Universal Relations for the Increase in the Mass and Radius of a Rotating Neutron Star

Abstract

Abstract Rotation causes an increase in a neutron star’s mass and equatorial radius. The mass and radius depend sensitively on the unknown equation of state (EOS) of cold, dense matter. However, the increases in mass and radius due to rotation are almost independent of the EOS. The EOS independence leads to the idea of neutron star universality. In this paper, we compute sequences of rotating neutron stars with constant central density. We use a collection of randomly generated EOSs to construct simple correction factors to the mass and radius computed from the equations of hydrostatic equilibrium for nonrotating neutron stars. The correction factors depend only on the nonrotating star’s mass and radius and are almost independent of the EOS. This makes it computationally inexpensive to include observations of rotating neutron stars in EOS inference codes. We also construct a mapping from the measured mass and radius of a rotating neutron star to a corresponding nonrotating star.

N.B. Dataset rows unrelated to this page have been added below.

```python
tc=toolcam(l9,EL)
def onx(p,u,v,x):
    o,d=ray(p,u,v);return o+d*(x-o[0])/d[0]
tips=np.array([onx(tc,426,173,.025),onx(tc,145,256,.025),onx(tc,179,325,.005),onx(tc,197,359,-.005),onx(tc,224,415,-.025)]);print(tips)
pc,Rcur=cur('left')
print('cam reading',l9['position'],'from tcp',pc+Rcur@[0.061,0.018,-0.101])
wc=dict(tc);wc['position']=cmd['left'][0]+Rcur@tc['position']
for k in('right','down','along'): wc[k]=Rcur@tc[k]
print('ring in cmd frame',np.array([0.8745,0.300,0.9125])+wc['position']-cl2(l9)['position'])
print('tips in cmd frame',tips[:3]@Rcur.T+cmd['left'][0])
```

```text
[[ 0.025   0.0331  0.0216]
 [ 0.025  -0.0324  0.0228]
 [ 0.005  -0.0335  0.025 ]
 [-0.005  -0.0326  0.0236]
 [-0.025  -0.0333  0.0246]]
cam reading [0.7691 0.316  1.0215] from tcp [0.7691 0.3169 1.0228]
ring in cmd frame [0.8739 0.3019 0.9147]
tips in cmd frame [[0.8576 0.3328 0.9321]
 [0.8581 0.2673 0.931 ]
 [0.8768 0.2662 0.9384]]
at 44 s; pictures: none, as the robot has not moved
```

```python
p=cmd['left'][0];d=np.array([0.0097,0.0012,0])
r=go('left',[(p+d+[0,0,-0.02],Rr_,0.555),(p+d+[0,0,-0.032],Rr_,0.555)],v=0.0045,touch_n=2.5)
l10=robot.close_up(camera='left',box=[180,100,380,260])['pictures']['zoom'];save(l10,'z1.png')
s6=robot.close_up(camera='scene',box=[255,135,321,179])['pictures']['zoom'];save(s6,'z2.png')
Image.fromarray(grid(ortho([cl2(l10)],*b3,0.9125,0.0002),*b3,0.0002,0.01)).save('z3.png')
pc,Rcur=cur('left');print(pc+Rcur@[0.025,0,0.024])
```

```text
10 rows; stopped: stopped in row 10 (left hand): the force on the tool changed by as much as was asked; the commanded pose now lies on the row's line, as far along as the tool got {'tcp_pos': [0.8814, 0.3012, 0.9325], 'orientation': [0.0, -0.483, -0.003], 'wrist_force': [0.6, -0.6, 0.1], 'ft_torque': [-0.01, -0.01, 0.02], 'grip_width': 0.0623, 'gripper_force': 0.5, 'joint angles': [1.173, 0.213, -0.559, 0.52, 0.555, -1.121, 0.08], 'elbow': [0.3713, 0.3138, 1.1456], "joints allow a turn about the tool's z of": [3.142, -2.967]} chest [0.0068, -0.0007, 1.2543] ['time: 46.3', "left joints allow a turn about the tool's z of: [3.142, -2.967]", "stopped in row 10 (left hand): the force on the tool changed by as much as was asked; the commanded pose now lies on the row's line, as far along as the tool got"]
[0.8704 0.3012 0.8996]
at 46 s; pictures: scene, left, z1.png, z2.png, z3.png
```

The mapping makes it possible to construct a zero-spin mass–radius curve if the masses and radii of many neutron stars with different spins are measured. We show that the changes in polar and equatorial radii are symmetric, in that the polar radius shrinks at the same rate in which the equatorial radius grows. This symmetry is related to the observation that the equatorial compactness (the ratio of mass to radius) is almost constant on one of the constant-density sequences.